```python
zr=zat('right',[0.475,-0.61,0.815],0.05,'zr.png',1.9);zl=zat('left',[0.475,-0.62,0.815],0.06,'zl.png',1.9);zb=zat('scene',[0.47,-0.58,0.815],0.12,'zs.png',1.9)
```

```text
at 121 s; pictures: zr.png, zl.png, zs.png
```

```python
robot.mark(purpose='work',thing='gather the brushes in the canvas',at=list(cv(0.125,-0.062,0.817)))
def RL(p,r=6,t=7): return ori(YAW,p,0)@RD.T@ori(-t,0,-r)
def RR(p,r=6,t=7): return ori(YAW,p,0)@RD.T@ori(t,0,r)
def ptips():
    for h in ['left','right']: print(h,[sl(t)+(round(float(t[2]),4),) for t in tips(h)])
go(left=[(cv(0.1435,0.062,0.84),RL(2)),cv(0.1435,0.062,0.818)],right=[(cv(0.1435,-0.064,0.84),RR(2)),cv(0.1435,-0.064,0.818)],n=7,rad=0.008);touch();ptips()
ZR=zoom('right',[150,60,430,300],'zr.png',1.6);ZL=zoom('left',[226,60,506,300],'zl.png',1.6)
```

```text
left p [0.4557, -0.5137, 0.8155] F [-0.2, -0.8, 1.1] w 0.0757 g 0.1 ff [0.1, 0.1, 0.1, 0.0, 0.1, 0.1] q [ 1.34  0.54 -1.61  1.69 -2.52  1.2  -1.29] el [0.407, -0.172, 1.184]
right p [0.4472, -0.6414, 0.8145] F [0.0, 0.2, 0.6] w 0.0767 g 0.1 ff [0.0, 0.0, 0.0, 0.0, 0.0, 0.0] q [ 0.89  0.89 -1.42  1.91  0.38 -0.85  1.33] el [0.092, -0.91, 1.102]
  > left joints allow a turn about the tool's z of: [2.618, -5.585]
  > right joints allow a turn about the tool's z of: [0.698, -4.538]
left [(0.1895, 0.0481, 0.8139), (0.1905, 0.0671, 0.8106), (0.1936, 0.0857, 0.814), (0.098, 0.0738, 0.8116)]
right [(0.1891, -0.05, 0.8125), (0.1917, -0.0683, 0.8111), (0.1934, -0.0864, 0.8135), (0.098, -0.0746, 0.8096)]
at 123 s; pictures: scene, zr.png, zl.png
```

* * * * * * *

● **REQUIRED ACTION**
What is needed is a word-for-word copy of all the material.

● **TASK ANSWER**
```python
zr=zat('right',[0.475,-0.61,0.815],0.05,'zr.png',1.9);zl=zat('left',[0.475,-0.62,0.815],0.06,'zl.png',1.9);zb=zat('scene',[0.47,-0.58,0.815],0.12,'zs.png',1.9)
```

```text
at 121 s; pictures: zr.png, zl.png, zs.png
```

```python
robot.mark(purpose='work',thing='gather the brushes in the canvas',at=list(cv(0.125,-0.062,0.817)))
def RL(p,r=6,t=7): return ori(YAW,p,0)@RD.T@ori(-t,0,-r)
def RR(p,r=6,t=7): return ori(YAW,p,0)@RD.T@ori(t,0,r)
def ptips():
    for h in ['left','right']: print(h,[sl(t)+(round(float(t[2]),4),) for t in tips(h)])
go(left=[(cv(0.1435,0.062,0.84),RL(2)),cv(0.1435,0.062,0.818)],right=[(cv(0.1435,-0.064,0.84),RR(2)),cv(0.1435,-0.064,0.818)],n=7,rad=0.008);touch();ptips()
ZR=zoom('right',[150,60,430,300],'zr.png',1.6);ZL=zoom('left',[226,60,506,300],'zl.png',1.6)
```

```text
left p [0.4557, -0.5137, 0.8155] F [-0.2, -0.8, 1.1] w 0.0757 g 0.1 ff [0.1, 0.1, 0.1, 0.0, 0.1, 0.1] q [ 1.34  0.54 -1.61  1.69 -2.52  1.2  -1.29] el [0.407, -0.172, 1.184]
right p [0.4472, -0.6414, 0.8145] F [0.0, 0.2, 0.6] w 0.0767 g 0.1 ff [0.0, 0.0, 0.0, 0.0, 0.0, 0.0] q [ 0.89  0.89 -1.42  1.91  0.38 -0.85  1.33] el [0.092, -0.91, 1.102]
  > left joints allow a turn about the tool's z of: [2.618, -5.585]
  > right joints allow a turn about the tool's z of: [0.698, -4.538]
left [(0.1895, 0.0481, 0.8139), (0.1905, 0.0671, 0.8106), (0.1936, 0.0857, 0.814), (0.098, 0.0738, 0.8116)]
right [(0.1891, -0.05, 0.8125), (0.1917, -0.0683, 0.8111), (0.1934, -0.0864, 0.8135), (0.098, -0.0746, 0.8096)]
at 123 s; pictures: scene, zr.png, zl.png
```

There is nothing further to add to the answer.